Thyroid is simple, just take your levothyroxine every day...
Ignore the exquisite control by deiodinases. In fact, ignore most of the 120 years of research and medical experience...
Still, it is good to see thyroid centre stage for a change.
The Endocrine Society Centennial: The Thyroid Leads the Way
Anthony N. Hollenberg
E-mail: thollenb@bidmc.harvard.edu.
DOI: dx.doi.org/10.1210/en.2015-...
Received: November 23, 2015
Accepted: November 23, 2015
First Published Online: December 30, 2015
Emile Theodor Kocher's findings in Switzerland in the 1880s that the surgical removal of the entire thyroid gland led to severe physical and intellectual decline in patients made it clear that the thyroid produced a key substance necessary for normal human function. Indeed, this was confirmed by the British physician George Murray in 1891, who first successfully treated a patient with severe hypothyroidism with the sc injection of a sheep thyroid extract.

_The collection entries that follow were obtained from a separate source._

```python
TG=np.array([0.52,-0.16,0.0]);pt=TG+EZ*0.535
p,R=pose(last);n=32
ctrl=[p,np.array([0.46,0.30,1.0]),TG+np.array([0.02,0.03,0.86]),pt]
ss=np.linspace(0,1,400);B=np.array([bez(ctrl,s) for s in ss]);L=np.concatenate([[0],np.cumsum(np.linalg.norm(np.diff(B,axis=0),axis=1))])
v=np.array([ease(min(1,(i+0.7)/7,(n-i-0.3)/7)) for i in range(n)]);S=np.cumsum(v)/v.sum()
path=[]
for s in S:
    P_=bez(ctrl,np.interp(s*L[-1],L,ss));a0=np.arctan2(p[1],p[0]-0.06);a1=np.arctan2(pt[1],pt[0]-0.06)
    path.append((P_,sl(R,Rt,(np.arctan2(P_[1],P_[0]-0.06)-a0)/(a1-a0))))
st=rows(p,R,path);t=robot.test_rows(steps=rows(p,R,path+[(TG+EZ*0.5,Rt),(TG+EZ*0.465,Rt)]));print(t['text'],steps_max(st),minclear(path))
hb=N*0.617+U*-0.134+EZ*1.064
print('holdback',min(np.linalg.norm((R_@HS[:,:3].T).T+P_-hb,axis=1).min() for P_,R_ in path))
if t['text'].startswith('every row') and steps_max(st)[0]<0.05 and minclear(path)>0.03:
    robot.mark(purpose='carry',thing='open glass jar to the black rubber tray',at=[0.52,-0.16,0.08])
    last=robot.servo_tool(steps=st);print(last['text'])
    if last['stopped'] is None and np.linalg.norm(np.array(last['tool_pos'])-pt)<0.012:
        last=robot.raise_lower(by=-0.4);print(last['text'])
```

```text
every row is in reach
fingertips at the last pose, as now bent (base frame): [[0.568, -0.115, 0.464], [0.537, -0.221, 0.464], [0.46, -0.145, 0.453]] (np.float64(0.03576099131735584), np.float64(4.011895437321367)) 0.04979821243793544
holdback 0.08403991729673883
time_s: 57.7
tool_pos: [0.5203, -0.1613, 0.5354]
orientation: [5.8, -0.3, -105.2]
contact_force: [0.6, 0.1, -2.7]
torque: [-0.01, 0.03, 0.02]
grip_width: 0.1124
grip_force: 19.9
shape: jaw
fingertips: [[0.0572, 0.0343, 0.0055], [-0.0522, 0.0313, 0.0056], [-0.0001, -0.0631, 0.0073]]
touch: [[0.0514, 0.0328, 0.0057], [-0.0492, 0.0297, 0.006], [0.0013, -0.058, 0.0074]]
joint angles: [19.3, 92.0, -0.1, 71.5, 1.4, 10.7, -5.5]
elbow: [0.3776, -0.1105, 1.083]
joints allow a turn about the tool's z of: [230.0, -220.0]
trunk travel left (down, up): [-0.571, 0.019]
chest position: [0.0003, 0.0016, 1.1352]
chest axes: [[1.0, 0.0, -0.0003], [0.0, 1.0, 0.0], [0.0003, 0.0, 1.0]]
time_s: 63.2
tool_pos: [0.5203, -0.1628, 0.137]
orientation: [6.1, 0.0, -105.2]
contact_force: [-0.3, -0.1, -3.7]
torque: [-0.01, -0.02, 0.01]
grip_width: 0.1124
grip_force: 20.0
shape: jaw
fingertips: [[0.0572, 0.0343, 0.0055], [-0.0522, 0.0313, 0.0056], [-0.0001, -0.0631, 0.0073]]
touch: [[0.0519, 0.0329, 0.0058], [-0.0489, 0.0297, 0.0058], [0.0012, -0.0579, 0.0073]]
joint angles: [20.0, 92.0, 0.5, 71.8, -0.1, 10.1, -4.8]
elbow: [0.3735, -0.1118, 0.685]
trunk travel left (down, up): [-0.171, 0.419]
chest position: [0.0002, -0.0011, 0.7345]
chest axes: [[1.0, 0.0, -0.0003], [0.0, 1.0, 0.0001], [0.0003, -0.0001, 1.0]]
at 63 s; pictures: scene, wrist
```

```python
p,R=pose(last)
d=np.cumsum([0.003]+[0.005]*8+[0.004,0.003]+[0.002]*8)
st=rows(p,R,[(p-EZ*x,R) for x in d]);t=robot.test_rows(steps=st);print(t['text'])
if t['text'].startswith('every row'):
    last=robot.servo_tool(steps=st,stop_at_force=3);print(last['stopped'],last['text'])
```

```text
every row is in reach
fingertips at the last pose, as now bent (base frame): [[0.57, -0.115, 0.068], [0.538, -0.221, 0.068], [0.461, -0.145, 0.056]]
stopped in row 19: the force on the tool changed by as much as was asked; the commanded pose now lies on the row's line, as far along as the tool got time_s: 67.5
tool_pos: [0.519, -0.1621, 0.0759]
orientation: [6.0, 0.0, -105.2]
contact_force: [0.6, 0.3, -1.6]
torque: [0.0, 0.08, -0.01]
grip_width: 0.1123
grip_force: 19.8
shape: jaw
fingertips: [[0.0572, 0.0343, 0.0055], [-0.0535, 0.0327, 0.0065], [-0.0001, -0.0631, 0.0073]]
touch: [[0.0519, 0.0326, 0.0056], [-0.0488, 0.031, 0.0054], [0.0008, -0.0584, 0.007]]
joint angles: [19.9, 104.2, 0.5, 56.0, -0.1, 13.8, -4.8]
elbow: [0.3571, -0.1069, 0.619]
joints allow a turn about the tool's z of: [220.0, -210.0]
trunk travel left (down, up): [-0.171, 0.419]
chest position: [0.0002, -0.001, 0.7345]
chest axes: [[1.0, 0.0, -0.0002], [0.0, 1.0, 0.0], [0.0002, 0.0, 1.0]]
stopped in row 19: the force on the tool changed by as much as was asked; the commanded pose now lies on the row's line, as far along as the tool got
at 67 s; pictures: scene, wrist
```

Since these discoveries more than 120 years ago, much has been learned about the actions of thyroid hormones in humans. We now know that the thyroid secretes both T4 and T3 but that available cellular T3 can be exquisitely controlled by a family of deiodinase enzymes that either produce or consume T3. Furthermore, access of T4 and T3 to distinct cell types is mediated by cell surface transporters, the most well-described being the monocarboxylate 8 transporter. Mutations in this transporter in humans lead to a severe X-linked neurological syndrome termed the Allan-Herndon Dudley syndrome. Finally, since the identification of T3 by Pitt-Rivers in 1952, it has become clear that its actions in the nucleus via thyroid hormone receptors and their coregulators mediate the regulation of genomic programs that are key to the role of thyroid hormones systemically. Based on the discoveries over the last 120 years that have led to this understanding of thyroid hormone action, it is only fitting that to celebrate the centennial of The Endocrine Society, we review the impact of two key papers published in Endocrinology that led to the modern understanding of thyroid hormone action.